The third group of disorders related to radiation exposure is the heritable effects of radiation. UNSCEAR presented evidence that damage to DNA of germ cells resulted in heritable diseases. Unfortunately, these may be passed on to offspring and to several future generations. The evidence is clearer with higher than lower doses, but there is experimental evidence in animals that mutations induced by radiation can indeed appear in several generations.12
For the optimists in the medical profession, there is a group who believe in radiation hormesis.13 This is the hypothesis that a small dose of radiation may actually be beneficial to living tissues. Mice exposed to low dose of radiation became resistant to the effects of future exposure to radiation and also resistant to certain diseases.13 It is my wishful thinking that this be true, but unfortunately the evidence is not yet strong enough.
Perhaps in Oman at this stage, we more importantly need good regulations to control the handling and uses of ionising radiation. Unfortunately, there are currently no regulations in Oman that control X-ray machines, and only lax regulations for handling radioactive substances. Thus the use of low-dose radiation in Omani medicine is potentially dangerous to our community. We need tougher regulations on the purchase of X-ray machines and on the running these machines. In some private clinics in Oman, unqualified technologists run X-ray machines as there are no specific licensing regulations. The training requirements for radiological technologists are also limited. In addition, there are no training requirements for physicians who use X-ray machines. Unfortunately, there are physicians who actually run fluoroscopic machines without adequate licensing procedures. Not all radiological procedures and cardiac catheterisation procedures are adequately monitored from the equipment point of view, or by the physicians or technologists involved. The good news is that there is a move in the government towards setting up such a regulatory authority.

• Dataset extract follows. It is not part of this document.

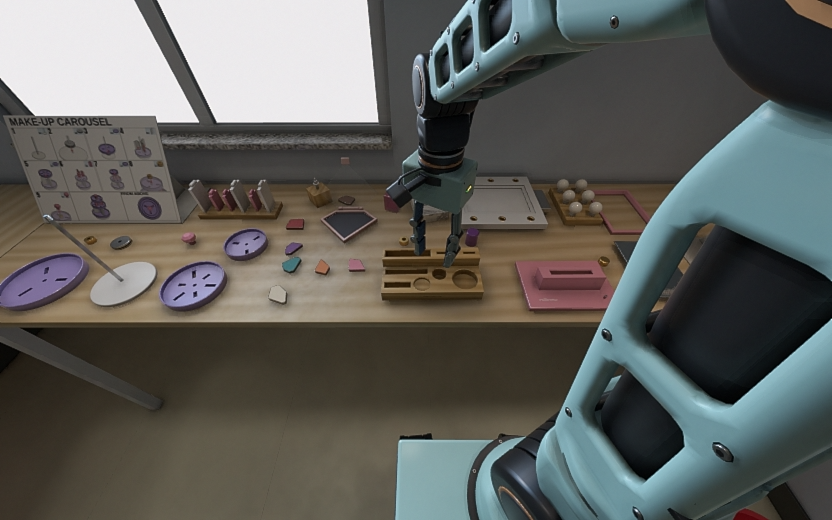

It should be mandatory for any physician handling radioactive material or using X-ray machines to attend a course on radiation safety and the use of these materials and machines to be certified prior to any use. Likewise, the technologists or nurses involved must have a similar course and certification. In addition, Oman needs to recognise medical physics as a specialised profession. Medical physicists are needed in all radiology and nuclear medicine departments to be in charge of quality control and assurance and as radiation safety officers.
What we need in Oman now is education of medical doctors on the dangers of medical imaging that utilises ionising radiation, in particular CT scanning and cardiac catheterisation studies. We also need continuing medical education on the appropriate criteria and clinical indications for the uses of these diagnostic tools.14 Most importantly, and perhaps of great urgency, is the creation of an independent regulatory body to regulate the safe use of ionising regulation in medicine and otherwise. This governmental body needs to be free of the control of any ministry, and has to have authority to license the use of radioactive materials and of X-ray-producing equipment, as well as regulatory control over the education of staff handling both low and higher dose radiation sources in medicine and elsewhere. We need to respect and control low-dose radiation to safeguard ourselves and our future generations.